Posto isto, não tenho nada contra quem pertence a grupos com regras, limitações de conhecimento, desde que se trate de uma opção consciente. E aqui começo a divergir de boa parte do que tenho lido acerca do index de obras proibidas aos membros da Opus Dei. Desagrada-me o estilo voyeur em que navega a coisa, ainda hoje deparei com outdoors do DN que anunciam a investigação que está a dar que falar. O que está a dar que falar não é a forma como os círculos do poder são permeáveis a influências estranhas, não eleitas e não escrutinadas - o que nos levaria muito para além da Opus Dei, evidentemente. O que dá que falar é a lista de obras cuja leitura é proibida aos seus membros.

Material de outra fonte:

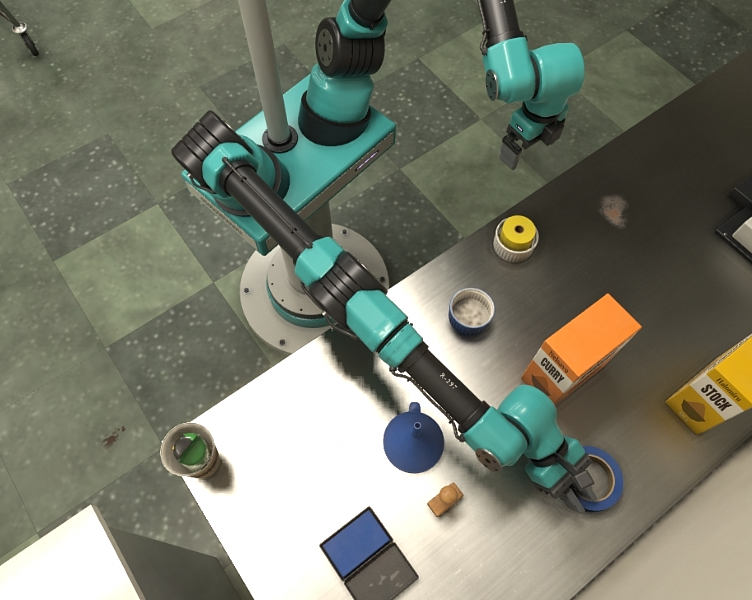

Parece-me que há uma boa dose de equívoco, a começar por aqui: a Opus não é um clube de férias nem uma sociedade recreativa, onde os membros comparecem ao fim-de-semana para ocupar os tempos livres. Não é um hobby. É uma congregação disciplinada, com regras e normas estritas. Quem adere sabe ao que vai. Portanto, se aceita que, a partir desse momento, prescindiu da capacidade de discernimento e de escolha daquilo que lê, ouve e visualiza, não vejo qual o motivo de espanto. Posso achar ridículo e incompreensível que alguém me proíba de ler Eça, mas eu não sou membro. Eu creio discernir o bem do mal e criei os meus parâmetros de rejeição ao que julgo que me é nocivo. A quem abdica conscientemente desse seu juízo e o concede a terceiros, só tenho uma coisa a dizer: está no seu direito, desde que não me queira convencer a fazer o mesmo.

Mas dizem: são pessoas poderosas, quadros, diretores, executivos, deputados, ministros. É verdade. Vamos fazer uma barrela, então? Passar a sociedade a pente fino para, quiçá por referendo, amostragem ou sondagem feita no Correio da Manhã, votarmos quais as leituras e os filmes obrigatórios a quem ocupa esses cargos? E se este é maçon? E aquele, mórmon? E o outro, Testemunha de Jeová? O diretor Z fará parte de alguma confraria que o impede de ler Camões? e quanto ao opinion-maker A, estará proibido de ver Citizen Kane? Tive uma vez uma colega de trabalho que recusou uma sugestão de leitura porque era o marido quem decidia o que ela podia ou não ler. Nesse dia percebi que cada um escolhe os seus censores, e que a censura tem muitos matizes.